The Carpetbagger catches EJ Dionne in a bout of pundit fever, that peculiar malady that forces otherwise intelligent columnists to pretend that whatever solution or ill they've discovered is a threat to the political party they're criticizing, even while said party is way ahead of them on the issue. Today EJ dashes off to meet a county official from Long Island who has found a novel new approach on choice: he agrees that it's bad, wants it to remain legal, and is focusing on reducing the total number of abortions. This formulation, otherwise known as the Hillary Clinton approach or Reid's Prevention First bill offers precisely nothing new to the Democratic party that's currently pushing it, but you'd think the EJ had found a political rosetta stone that Terry McAulliffe and Ed Gillespie had kept hidden through sheer force of will.
The worst part of this column is that Dionne doubtlessly knows where the blame belongs: squarely on the chest of a Christian Right that has no interest in anything but the full criminalization of abortion. That's why Hillary Clinton's call for compromise was met with this bored, hostile rejection:
Carol Tobias, political director for the National Right to Life Foundation, dismissed the invitation as an effort "to get the pro-life movement into a debate over birth control," on which her organization takes no position. Ms. Tobias called the Democrats' talk "pulling the wool over the eyes of voters."

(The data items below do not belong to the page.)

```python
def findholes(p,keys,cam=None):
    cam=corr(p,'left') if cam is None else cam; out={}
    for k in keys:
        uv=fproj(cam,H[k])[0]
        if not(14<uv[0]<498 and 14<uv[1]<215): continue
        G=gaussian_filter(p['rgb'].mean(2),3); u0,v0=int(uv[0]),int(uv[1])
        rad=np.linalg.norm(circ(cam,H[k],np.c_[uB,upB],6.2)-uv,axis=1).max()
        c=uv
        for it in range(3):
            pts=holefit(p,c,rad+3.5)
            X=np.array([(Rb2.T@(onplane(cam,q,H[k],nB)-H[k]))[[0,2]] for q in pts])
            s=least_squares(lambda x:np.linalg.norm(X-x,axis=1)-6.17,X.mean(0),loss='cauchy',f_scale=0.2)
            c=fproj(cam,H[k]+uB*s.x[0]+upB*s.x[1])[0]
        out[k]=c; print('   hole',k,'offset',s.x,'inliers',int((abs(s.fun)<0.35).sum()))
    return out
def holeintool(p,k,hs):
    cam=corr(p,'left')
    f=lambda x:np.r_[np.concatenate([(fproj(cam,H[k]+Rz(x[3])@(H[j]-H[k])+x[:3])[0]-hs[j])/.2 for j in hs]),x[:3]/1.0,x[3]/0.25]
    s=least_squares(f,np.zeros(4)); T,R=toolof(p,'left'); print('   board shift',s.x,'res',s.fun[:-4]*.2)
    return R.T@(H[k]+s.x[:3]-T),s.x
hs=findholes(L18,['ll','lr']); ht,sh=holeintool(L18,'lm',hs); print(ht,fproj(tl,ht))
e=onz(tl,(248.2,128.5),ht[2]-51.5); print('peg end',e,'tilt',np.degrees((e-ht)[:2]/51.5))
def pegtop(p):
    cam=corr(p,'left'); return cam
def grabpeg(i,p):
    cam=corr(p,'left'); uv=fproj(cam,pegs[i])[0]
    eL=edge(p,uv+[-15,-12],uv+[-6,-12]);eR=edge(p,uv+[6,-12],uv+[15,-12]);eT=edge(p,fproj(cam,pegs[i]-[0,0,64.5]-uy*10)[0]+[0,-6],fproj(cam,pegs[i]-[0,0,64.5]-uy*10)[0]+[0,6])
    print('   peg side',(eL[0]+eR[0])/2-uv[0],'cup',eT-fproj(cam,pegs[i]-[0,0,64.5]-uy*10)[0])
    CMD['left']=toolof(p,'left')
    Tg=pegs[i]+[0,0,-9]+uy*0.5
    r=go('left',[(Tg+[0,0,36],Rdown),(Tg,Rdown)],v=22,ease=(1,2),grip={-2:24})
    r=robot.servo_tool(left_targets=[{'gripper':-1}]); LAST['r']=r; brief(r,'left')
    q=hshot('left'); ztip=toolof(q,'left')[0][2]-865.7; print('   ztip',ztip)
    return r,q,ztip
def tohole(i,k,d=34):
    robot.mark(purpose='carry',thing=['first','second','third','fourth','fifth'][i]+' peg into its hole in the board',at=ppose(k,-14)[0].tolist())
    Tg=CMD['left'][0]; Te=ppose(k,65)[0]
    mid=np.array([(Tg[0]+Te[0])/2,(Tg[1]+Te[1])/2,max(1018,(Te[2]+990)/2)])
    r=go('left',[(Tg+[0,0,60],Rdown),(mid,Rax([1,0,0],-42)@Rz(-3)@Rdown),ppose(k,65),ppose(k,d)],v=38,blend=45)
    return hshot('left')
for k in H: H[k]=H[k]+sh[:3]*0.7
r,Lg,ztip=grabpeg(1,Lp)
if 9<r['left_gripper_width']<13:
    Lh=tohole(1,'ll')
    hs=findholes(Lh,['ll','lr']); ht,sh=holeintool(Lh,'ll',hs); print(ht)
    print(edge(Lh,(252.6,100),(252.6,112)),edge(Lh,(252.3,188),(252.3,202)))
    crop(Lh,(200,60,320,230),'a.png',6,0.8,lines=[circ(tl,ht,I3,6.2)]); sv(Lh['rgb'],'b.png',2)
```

Dionne's role, now, isn't to point out a two-party equivalence that doesn't exist, but to separate those looking for constructive solutions from those sustaining a wedge issue. Right now, the vast majority of the Democratic party is firmly among the first group and they're being stymied by powerful elements within the Republican party who refuse to consider a middle ground. Dionne's guns should be focused on them.